Com depressão, Eduardo Peixoto (UB) renunciou ao mandato de prefeito de Chapadão do Céu. A decisão foi comunicada à Prefeitura na segunda-feira (30) e, no dia seguinte, ele enviou a carta de renúncia à Câmara Municipal da cidade, que fica a cerca de 470 km de Goiânia.
Em entrevista ao portal, Peixoto diz que a sua decepção com a justiça brasileira foi determinante para o agravamento da doença. Ele se diz frustrado com a forma como foram conduzidas as eleições de 2022. O político criticou o que chamou de “interferências” do Judiciário na política.
Peixoto foi eleito em 2020 com 3,5 mil votos, para um terceiro mandato. Também foi vice-prefeito, vereador e presidente da Câmara. A depressão, com a qual diz lidar há anos, fez com que se ele afastasse do cargo de prefeito ainda em 2021. Após um período em recuperação, a pedido do vice, Vinicius Terin (MDB) – que agora assume de vez a gestão -, retornou ao cargo no final do ano passado.
Qual foi o principal fator que levou o sr. a renunciar ao mandato?

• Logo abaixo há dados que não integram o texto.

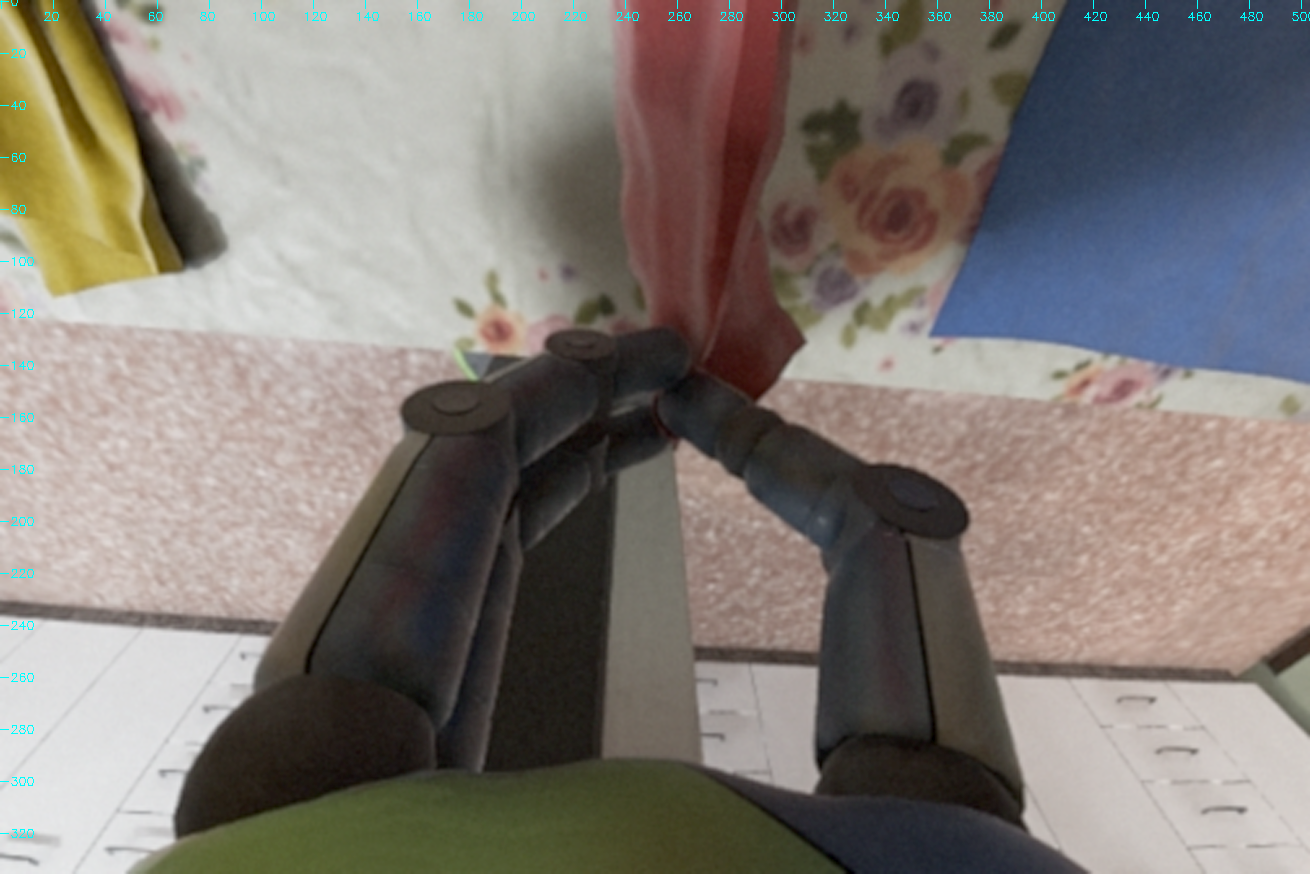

Foi um problema de saúde recorrente, a depressão. Sempre tratei, sempre consegui administrar, mas agora já está em uma fase que a gente tem que descansar. Graças a Deus estou me recuperando. Já fui vereador, presidente da Câmara Municipal, vice-prefeito e prefeito por duas vezes, essa foi a terceira. Decidi que era melhor deixar administrar quem tem mais energia e condições, atualmente, do que eu.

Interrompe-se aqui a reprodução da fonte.